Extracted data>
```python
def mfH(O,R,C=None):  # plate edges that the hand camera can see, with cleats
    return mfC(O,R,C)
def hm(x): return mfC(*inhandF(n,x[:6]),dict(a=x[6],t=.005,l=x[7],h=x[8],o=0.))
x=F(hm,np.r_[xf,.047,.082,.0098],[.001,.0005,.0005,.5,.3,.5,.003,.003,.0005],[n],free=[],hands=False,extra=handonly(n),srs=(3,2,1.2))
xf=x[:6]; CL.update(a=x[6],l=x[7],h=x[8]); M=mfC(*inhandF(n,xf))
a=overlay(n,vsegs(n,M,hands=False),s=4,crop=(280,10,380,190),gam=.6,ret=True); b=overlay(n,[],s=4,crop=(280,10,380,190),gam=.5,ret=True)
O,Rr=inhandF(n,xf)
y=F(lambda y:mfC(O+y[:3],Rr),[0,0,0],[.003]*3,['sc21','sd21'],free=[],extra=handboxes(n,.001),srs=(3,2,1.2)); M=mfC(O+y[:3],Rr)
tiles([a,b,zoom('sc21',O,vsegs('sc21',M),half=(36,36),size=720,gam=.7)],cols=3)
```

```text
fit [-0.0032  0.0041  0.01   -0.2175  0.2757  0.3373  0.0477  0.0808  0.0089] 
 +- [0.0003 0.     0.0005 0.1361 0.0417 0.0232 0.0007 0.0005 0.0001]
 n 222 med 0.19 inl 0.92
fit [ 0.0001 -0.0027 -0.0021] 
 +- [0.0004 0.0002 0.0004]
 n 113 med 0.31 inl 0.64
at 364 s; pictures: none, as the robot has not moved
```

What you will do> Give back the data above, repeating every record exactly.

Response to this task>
```python
def mfH(O,R,C=None):  # plate edges that the hand camera can see, with cleats
    return mfC(O,R,C)
def hm(x): return mfC(*inhandF(n,x[:6]),dict(a=x[6],t=.005,l=x[7],h=x[8],o=0.))
x=F(hm,np.r_[xf,.047,.082,.0098],[.001,.0005,.0005,.5,.3,.5,.003,.003,.0005],[n],free=[],hands=False,extra=handonly(n),srs=(3,2,1.2))
xf=x[:6]; CL.update(a=x[6],l=x[7],h=x[8]); M=mfC(*inhandF(n,xf))
a=overlay(n,vsegs(n,M,hands=False),s=4,crop=(280,10,380,190),gam=.6,ret=True); b=overlay(n,[],s=4,crop=(280,10,380,190),gam=.5,ret=True)
O,Rr=inhandF(n,xf)
y=F(lambda y:mfC(O+y[:3],Rr),[0,0,0],[.003]*3,['sc21','sd21'],free=[],extra=handboxes(n,.001),srs=(3,2,1.2)); M=mfC(O+y[:3],Rr)
tiles([a,b,zoom('sc21',O,vsegs('sc21',M),half=(36,36),size=720,gam=.7)],cols=3)
```

```text
fit [-0.0032  0.0041  0.01   -0.2175  0.2757  0.3373  0.0477  0.0808  0.0089] 
 +- [0.0003 0.     0.0005 0.1361 0.0417 0.0232 0.0007 0.0005 0.0001]
 n 222 med 0.19 inl 0.92
fit [ 0.0001 -0.0027 -0.0021] 
 +- [0.0004 0.0002 0.0004]
 n 113 med 0.31 inl 0.64
at 364 s; pictures: none, as the robot has not moved
```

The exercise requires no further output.